Man sieht also, dass auch Wähler, die noch ein wenig Saft im Hirn haben, sich durch das Versagen der etablierten Parteien zu einer solchen Wahlentscheidung hinreißen lassen.
Fanatiker, Frustrierte und Ungläubige sind also die Wähler der rechten Parteien. Glaubt man also tatsächlich, dass mit dieser Wählerschaft eine Demokratie aufrechterhalten werden kann?
Zumindest jene, die alle bisherigen Fakten in Abrede stellen, also nicht an die möglichen Gefahren glauben, könnte man durch überzeugendes Argumentieren vielleicht zum Nachdenken anregen. Zum Nachdenken, in welche Richtung ihr derzeitiges Verhalten führen könnte. Und es wäre die Aufgabe verantwortungsvoller Politiker, diese Aufgabe, nämlich die Aufklärung über die möglichen Pläne rechter Parteien, zu übernehmen.
Nicht reif für diese Erde?
Der denkende Mensch darf sich den Luxus erlauben, kritisch, aber auch optimistisch in die Zukunft zu blicken. Auch wenn es manchmal schwerfällt, und man Dinge sieht, die passieren und die einem die Haare zu berge stehen lassen. Hätte man jemals gedacht, dass in den USA einmal eine Regierung an die Macht kommt, die ärger als die Mafia ist? Oder hätte man gedacht, dass ein irrer Diktator Bomben und Raketen auf ein zivilisiertes westliches Land wirft? Nein, in der heutigen Zeit wohl nicht mehr.
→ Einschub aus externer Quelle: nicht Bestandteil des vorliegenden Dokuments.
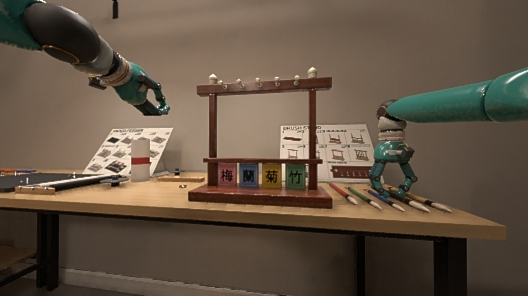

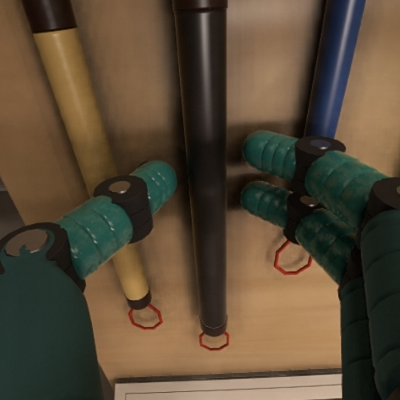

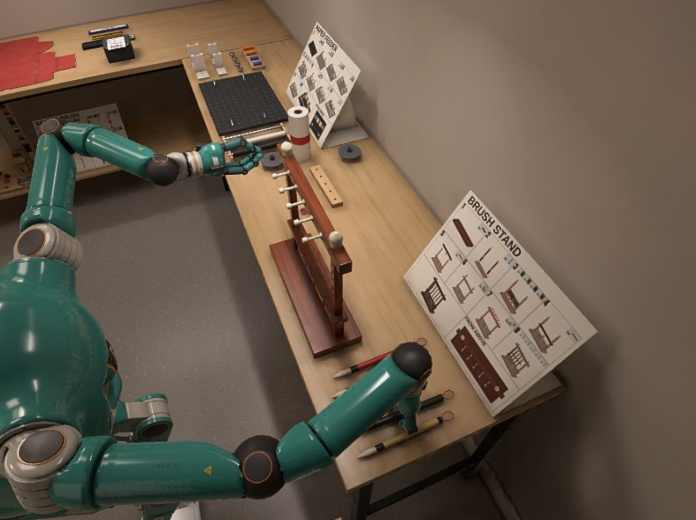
Und dennoch ist es passiert. Das jahrzehntelange gemütliche Leben in den westlich orientierten Staaten hat das ermöglicht. Die Passivität der Wohlstandbevölkerung hat den Populisten wieder Türen und Tore geöffnet, um mit ihren menschenverachtenden Taten nur Tod und Verderben zu bringen. Vermutlich ist die Menschheit wirklich nicht reif für diese Erde.